A scriptwriter turned IT manager must find his own soul in the chaos that is The Company.

Adam Murphy has finally managed to break into the screenplay industry – but his own stubbornness regarding proposed changes to his script, and his wife’s loss of a job, mean that he has to find something more lucrative, and fast. So he applies for a job at The Company, a tech giant in Seattle with great benefits, a quirky atmosphere, and the chance to achieve greatness – he hopes. He finds himself mentored by one of the Company’s oldest employees, Simon Davis,and has a chance to get his big break at last – but there are others, including an old friend, out to sabotage every move he makes, and he is drawn into increasingly disturbing, even potentially criminal, behavior to combat them. Can he regain his soul without impoverishing his family?
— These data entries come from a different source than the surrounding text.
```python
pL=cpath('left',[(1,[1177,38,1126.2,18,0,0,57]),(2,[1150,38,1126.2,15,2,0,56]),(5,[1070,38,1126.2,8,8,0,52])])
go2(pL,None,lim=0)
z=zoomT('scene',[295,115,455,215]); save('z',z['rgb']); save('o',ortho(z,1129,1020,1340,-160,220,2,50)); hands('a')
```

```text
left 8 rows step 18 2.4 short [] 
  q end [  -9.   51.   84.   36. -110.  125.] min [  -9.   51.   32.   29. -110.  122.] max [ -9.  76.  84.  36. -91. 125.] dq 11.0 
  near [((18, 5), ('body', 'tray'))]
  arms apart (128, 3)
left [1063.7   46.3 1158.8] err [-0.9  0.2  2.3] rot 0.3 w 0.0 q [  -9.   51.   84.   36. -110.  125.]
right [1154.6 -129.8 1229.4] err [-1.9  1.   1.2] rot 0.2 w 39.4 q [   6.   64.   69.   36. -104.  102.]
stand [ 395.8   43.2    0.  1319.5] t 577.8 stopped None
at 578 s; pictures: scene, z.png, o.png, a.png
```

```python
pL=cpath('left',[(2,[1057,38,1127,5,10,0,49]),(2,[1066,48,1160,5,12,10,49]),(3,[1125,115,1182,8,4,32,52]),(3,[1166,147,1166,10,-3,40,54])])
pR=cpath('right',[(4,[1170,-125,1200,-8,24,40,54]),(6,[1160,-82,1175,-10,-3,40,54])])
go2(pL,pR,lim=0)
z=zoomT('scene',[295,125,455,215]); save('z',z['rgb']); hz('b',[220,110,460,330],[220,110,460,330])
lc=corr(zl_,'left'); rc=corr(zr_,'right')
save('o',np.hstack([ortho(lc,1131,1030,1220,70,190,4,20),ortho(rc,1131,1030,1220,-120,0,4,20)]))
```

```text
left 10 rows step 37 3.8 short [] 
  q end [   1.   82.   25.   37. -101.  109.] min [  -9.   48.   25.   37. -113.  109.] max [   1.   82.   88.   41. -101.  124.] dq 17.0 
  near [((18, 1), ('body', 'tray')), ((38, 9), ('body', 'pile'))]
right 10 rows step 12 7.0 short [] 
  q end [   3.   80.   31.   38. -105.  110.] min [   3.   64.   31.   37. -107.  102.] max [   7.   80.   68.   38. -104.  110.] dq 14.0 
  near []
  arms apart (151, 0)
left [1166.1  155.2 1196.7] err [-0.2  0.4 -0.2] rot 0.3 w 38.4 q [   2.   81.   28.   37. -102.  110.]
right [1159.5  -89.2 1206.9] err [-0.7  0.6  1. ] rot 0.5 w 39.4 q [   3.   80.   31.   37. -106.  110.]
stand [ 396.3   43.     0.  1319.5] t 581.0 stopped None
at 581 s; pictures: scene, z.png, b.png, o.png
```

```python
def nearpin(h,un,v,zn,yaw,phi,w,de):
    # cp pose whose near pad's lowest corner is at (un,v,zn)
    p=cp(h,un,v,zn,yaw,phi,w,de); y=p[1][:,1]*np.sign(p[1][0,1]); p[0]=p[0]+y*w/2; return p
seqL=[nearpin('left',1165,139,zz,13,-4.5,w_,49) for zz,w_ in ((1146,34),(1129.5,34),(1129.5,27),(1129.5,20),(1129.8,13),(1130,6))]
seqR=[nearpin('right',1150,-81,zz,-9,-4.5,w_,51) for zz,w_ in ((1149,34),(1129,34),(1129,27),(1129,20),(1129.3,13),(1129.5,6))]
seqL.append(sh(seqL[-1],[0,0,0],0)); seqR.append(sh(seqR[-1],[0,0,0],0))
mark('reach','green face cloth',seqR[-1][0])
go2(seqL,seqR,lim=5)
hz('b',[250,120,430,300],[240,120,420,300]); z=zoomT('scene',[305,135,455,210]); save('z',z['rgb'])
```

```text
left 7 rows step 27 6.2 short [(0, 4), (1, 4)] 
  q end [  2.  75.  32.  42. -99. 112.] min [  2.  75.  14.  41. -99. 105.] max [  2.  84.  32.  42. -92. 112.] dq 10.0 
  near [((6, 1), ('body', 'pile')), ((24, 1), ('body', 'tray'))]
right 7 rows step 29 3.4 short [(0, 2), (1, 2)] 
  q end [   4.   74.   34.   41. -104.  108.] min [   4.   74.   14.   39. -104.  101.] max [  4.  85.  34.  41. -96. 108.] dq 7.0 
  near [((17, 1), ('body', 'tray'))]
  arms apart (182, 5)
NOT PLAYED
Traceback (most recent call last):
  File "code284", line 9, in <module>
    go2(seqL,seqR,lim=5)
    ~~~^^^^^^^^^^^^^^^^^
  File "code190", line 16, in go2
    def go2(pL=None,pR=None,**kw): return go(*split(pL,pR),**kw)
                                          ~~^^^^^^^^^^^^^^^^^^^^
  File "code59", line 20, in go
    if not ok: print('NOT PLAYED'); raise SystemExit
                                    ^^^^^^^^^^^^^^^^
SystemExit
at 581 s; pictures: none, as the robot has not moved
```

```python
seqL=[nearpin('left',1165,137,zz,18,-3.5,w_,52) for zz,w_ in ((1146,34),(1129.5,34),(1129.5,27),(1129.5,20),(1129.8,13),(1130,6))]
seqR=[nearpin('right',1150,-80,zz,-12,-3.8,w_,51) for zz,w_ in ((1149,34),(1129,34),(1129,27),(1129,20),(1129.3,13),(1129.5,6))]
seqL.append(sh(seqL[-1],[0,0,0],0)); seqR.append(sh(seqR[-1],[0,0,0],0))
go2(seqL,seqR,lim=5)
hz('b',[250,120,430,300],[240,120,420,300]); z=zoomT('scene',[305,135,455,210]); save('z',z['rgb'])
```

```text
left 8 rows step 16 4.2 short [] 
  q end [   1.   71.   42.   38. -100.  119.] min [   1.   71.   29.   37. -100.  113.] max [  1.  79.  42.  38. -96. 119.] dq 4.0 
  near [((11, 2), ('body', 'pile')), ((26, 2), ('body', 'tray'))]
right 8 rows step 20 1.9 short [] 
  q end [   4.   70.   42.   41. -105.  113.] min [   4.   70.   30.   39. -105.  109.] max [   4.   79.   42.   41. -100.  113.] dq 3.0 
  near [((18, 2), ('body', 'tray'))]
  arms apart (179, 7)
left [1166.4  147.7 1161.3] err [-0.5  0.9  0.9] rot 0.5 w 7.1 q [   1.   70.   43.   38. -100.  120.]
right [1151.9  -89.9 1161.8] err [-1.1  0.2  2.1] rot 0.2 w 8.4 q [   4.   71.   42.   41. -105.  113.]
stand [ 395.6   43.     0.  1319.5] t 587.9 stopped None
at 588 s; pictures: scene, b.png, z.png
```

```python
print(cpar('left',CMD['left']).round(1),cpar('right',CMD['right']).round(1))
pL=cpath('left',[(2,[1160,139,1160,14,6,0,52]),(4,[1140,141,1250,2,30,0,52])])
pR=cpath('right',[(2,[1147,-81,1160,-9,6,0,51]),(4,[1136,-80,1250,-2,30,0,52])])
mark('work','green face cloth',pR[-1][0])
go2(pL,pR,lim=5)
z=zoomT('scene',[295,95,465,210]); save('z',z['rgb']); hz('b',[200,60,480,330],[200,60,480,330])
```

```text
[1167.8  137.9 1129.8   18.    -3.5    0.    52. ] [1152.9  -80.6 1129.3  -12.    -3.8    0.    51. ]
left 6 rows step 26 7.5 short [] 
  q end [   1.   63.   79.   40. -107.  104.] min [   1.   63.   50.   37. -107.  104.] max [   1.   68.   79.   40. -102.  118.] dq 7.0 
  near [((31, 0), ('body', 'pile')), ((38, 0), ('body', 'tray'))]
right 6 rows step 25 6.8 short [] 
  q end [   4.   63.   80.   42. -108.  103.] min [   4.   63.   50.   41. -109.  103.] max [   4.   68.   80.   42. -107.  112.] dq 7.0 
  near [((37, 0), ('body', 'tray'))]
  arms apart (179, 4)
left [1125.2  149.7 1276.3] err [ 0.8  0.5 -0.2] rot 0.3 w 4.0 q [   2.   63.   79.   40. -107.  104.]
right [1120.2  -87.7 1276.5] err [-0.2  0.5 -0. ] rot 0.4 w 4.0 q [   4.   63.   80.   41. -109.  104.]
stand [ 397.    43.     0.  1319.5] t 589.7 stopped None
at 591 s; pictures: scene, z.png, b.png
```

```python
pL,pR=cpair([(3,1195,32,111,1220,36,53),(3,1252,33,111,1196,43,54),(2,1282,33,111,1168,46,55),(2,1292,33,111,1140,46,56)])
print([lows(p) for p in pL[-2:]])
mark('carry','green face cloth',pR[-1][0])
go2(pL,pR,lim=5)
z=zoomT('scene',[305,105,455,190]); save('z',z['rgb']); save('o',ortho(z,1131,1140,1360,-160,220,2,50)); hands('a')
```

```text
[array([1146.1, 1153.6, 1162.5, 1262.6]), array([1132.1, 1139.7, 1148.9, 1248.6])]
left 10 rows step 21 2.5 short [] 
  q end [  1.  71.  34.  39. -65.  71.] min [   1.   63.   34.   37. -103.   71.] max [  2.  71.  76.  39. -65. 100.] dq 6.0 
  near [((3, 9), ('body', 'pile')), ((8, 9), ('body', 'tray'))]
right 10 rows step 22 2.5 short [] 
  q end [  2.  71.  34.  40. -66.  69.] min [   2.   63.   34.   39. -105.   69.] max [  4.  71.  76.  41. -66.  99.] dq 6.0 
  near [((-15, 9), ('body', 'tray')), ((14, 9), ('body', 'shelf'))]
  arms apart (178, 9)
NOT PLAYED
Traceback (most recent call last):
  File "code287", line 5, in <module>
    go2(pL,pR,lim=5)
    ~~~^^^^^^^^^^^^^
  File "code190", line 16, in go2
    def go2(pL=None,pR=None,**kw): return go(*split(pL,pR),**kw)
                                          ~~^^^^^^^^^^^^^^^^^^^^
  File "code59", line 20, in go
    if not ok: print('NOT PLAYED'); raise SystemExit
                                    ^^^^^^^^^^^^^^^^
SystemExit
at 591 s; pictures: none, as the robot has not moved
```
RED_BANG – the title refers to the red exclamation points that mark nearly every Company email as “urgent!” – is a lively, funny, energetic novel which never, ever drags. Adam and his wife Jess are an appealing couple, even when Jess’s frustration at being a stay-at-home Mom and Adam’s growing obsession with “winning” his career battle leave them at their worst. The action never stops, and the mischievously farcical humor brightens the book throughout. Even the farce, though, has its own internal logic, and characters always have clear reasons for what they do, even when they’re clearly behaving like candidates for the asylum. The resolution has real warmth and a solid moral heart, along with the amusement value.

While the satire is pointed and sharp, it is also a trifle overblown, as if Monroe felt the need to make every single sentence, no matter how trivial, a laugh line. The action and the humor can both become so frenetic as to be more exhausting than funny in places. Minor characters can be a bit one-dimensional and stereotyped – though the stereotypes are applied generally in an exaggeratedly humorous way, and always in service to the book’s larger point, they can occasionally become tiresomely predictable.

RED_BANG is a vigorous and energetic farce that makes fun of everything it touches, from Seattle’s weather to pretentious Hollywood name spellings to the elaborate stage sets of Vegas conventions, with gleeful abandon. For best results, take it with a cup of strong Seattle coffee – or several.